Em segundo lugar, a averiguação da ocorrência de uma condição unilateral não deve ser analisada em termos meramente subjetivos. Como aqui reiteradamente enfatizado, há um caráter objetivo nesta condição, o qual deve ser levado em consideração justamente no momento em que se verifica se as Exigências de Fechamento – isto é, situações de fato eleitas pelas partes que subordinam os efeitos plenos do negócio (transferências das participações societárias vs. pagamento do preço) – ocorreram, ou não, no mundo fático: i.e. na data do fechamento. Tome-se, aqui, o primeiro exemplo citado, o comprador sabia da existência da suspeita de violação à Lei Ambiental, nada o fez, e pelo insucesso na tentativa de renegociar os termos da operação, utiliza a suspeita como impedimento da operação. Acontece que “suspeitar da existência de uma violação” não é o mesmo que “configurar uma violação à lei”. Essa é apurada segundo critérios objetivos, como, entre outros, a existência de sentença transitada em julgado, ou a existência de processo judicial ou administrativo apurando tal violação.

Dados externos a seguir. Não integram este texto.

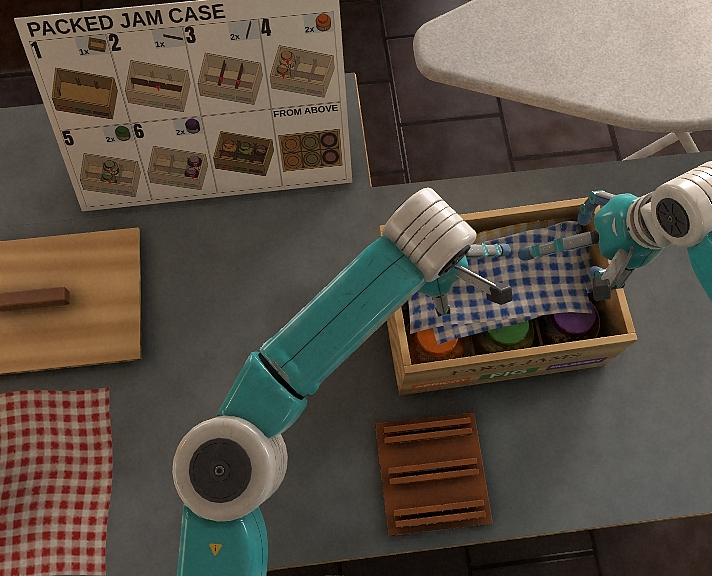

Em suma: as condições unilaterais, figuras utilizadas comumente na prática de M&A, são, prima facie lícitas no Direito brasileiro, e submetem-se em princípio ao regime condicional, no que couber. Delas derivam posições jurídicas potestativas ao beneficiado que não são ilimitadas, devendo sempre serem respeitadas no seu manejo as balizas de licitude e do exercício funcional do direito.

 

[1] Doutora em Direito Comercial pela Universidade de São Paulo. Mestre em Direito Civil pela Universidade do Estado do Rio de Janeiro. Sócia de Judith Martins-Costa Advogados.

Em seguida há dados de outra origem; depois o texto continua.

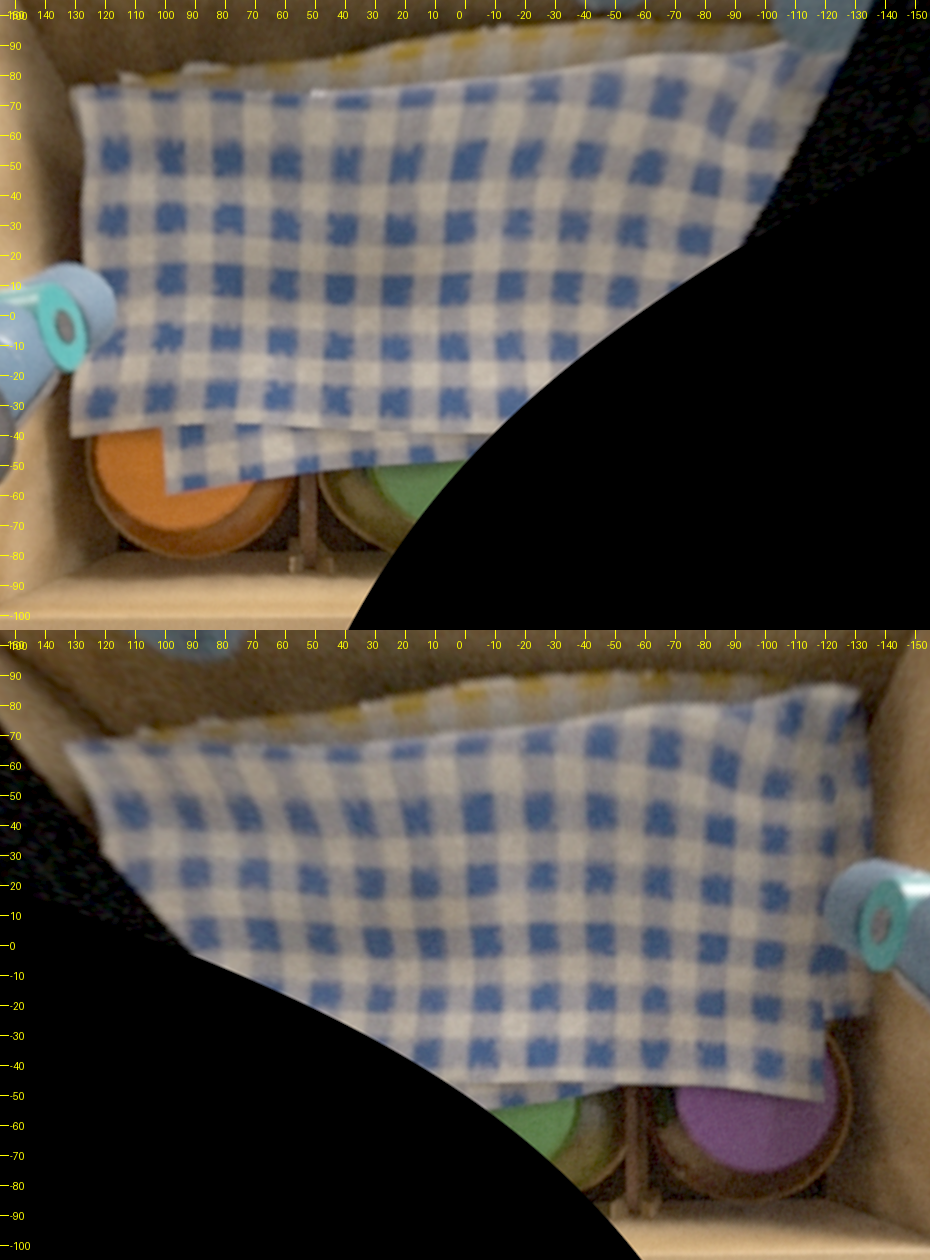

[2] GERALDES, João. Sobre o Poder de Renunciar Unilateralmente a Condições Suspensivas. Revista de Direito Civil Contemporâneo, vol. 29, ano 8, p. 299-337, 2021, p. 304.

[3] Exemplificativamente, há trabalhos específicos sobre o assunto: BALDINI, Giovanni. La condizione unilaterale: implicazioni e problemi. In: ALCARO, F. (Coords.). La Condizione Nel Contratto. Padova: CEDAM, 2008; BACIN, Monica. La Condizione Unilaterale: Un Test Dell’Autonomia Privatta. Rivista di Diritto Civile, Ano XLIV,nº 4, p. 339-359, 1998.

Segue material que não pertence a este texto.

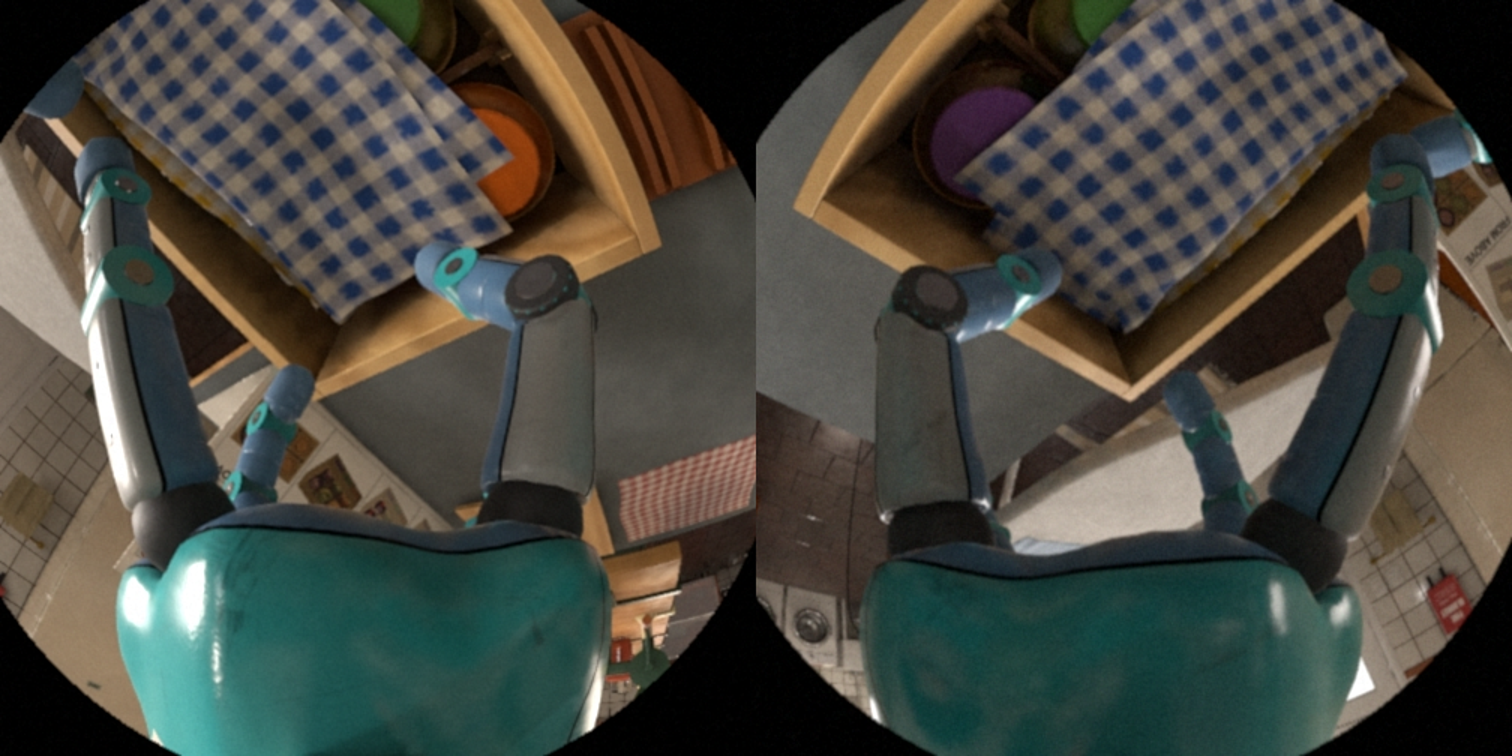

[4] GERALDES, João de Oliveira. Tipicidade Contratual e Condicionalidade Suspensiva: Estudo sobre a exterioridade condicional e sobre a posição jurídica resultante dos tipos contratuais condicionados. Coimbra: Coimbra Editora, 2010.

[5] Contra a viabilidade jurídica: BACIN, Monica. La Condizione Unilaterale: Un Test Dell’Autonomia Privatta. Rivista di Diritto Civile, Ano XLIV,nº 4, p. 339-359, 1998.

[6] PETRELLI, Gaetano. La Condizione <<elemento essenziale>> del Negozio Giuridico: Teoria generale e profili applicativi. Milão: Giuffrè Editore, 2000, p. 228.

[7] TATARANO, Giovanni. ROMANO, Carminne. Condizione e Modus: Trattato di Diritto Civile del Consiglio Nazionale del Notariato. Napoli: Edizione Scientifiche Italiane, 2009, p. 170-175; NAZZARO, Ana Carla. La condizione tra uso atipico e abuso. In: ALCARO, F. (Coords.). La Condizione Nel Contratto. Padova: CEDAM, 2008, p. 374-375; BALDINI, Giovanni. La condizione unilaterale: implicazioni e problemi. In: ALCARO, F. (Coords.). La Condizione Nel Contratto. Padova: CEDAM, 2008, p. 147-155.

[8] TATTARANO, Giovanni; ROMANO, Carmine. Condizione e Modus: Trattato di Diritto Civile del Consiglio Nationale del Notariato. Sezione IV. Napoli: Edizioni Scientifiche Italiane, 2009, p. 175, item 50; Em sentido similar, citando decisão do Tribunal de Verona: BIANCO, Raffaello. La Condizione Apposta Nell’interesse di uma Sola Parte. Tesi di Dottorato di ricerca in diritto dei rapporti economici e di lavoro. Universitá Degli Studi di Napoli. Orientador Ch.mo Prof. Biagio Grasso. Napoli, 2006, p. 10 e 98.